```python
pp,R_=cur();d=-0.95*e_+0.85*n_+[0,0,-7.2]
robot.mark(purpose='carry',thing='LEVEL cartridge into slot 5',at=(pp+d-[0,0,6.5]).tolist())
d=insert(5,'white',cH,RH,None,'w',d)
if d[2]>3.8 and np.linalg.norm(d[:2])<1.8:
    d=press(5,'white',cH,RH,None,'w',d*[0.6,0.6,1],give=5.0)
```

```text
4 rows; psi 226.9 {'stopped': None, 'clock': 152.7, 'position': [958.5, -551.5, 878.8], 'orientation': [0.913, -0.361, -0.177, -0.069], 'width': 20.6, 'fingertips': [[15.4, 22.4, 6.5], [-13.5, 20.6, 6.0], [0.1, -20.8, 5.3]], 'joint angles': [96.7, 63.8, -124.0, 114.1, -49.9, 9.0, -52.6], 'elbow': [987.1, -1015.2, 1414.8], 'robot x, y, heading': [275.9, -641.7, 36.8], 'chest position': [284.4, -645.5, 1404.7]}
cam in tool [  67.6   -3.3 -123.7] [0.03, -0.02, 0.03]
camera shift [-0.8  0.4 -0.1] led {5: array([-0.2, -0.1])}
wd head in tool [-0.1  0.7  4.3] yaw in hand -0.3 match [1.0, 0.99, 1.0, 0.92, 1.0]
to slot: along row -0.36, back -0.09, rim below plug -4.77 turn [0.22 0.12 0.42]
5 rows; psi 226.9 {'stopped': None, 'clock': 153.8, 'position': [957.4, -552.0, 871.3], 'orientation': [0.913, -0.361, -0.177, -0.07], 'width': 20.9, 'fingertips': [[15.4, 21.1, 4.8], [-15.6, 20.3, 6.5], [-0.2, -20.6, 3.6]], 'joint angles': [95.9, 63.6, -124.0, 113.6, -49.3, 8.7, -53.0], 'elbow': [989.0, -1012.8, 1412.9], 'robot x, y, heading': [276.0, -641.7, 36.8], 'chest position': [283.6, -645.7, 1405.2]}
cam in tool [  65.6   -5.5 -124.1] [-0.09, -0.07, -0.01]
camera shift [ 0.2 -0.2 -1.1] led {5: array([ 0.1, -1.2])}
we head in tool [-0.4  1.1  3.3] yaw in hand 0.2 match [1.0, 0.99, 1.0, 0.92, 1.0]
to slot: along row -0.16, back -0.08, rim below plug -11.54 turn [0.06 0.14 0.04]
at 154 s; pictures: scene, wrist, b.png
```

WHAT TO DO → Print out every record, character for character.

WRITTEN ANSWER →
```python
pp,R_=cur();d=-0.95*e_+0.85*n_+[0,0,-7.2]
robot.mark(purpose='carry',thing='LEVEL cartridge into slot 5',at=(pp+d-[0,0,6.5]).tolist())
d=insert(5,'white',cH,RH,None,'w',d)
if d[2]>3.8 and np.linalg.norm(d[:2])<1.8:
    d=press(5,'white',cH,RH,None,'w',d*[0.6,0.6,1],give=5.0)
```

```text
4 rows; psi 226.9 {'stopped': None, 'clock': 152.7, 'position': [958.5, -551.5, 878.8], 'orientation': [0.913, -0.361, -0.177, -0.069], 'width': 20.6, 'fingertips': [[15.4, 22.4, 6.5], [-13.5, 20.6, 6.0], [0.1, -20.8, 5.3]], 'joint angles': [96.7, 63.8, -124.0, 114.1, -49.9, 9.0, -52.6], 'elbow': [987.1, -1015.2, 1414.8], 'robot x, y, heading': [275.9, -641.7, 36.8], 'chest position': [284.4, -645.5, 1404.7]}
cam in tool [  67.6   -3.3 -123.7] [0.03, -0.02, 0.03]
camera shift [-0.8  0.4 -0.1] led {5: array([-0.2, -0.1])}
wd head in tool [-0.1  0.7  4.3] yaw in hand -0.3 match [1.0, 0.99, 1.0, 0.92, 1.0]
to slot: along row -0.36, back -0.09, rim below plug -4.77 turn [0.22 0.12 0.42]
5 rows; psi 226.9 {'stopped': None, 'clock': 153.8, 'position': [957.4, -552.0, 871.3], 'orientation': [0.913, -0.361, -0.177, -0.07], 'width': 20.9, 'fingertips': [[15.4, 21.1, 4.8], [-15.6, 20.3, 6.5], [-0.2, -20.6, 3.6]], 'joint angles': [95.9, 63.6, -124.0, 113.6, -49.3, 8.7, -53.0], 'elbow': [989.0, -1012.8, 1412.9], 'robot x, y, heading': [276.0, -641.7, 36.8], 'chest position': [283.6, -645.7, 1405.2]}
cam in tool [  65.6   -5.5 -124.1] [-0.09, -0.07, -0.01]
camera shift [ 0.2 -0.2 -1.1] led {5: array([ 0.1, -1.2])}
we head in tool [-0.4  1.1  3.3] yaw in hand 0.2 match [1.0, 0.99, 1.0, 0.92, 1.0]
to slot: along row -0.16, back -0.08, rim below plug -11.54 turn [0.06 0.14 0.04]
at 154 s; pictures: scene, wrist, b.png
```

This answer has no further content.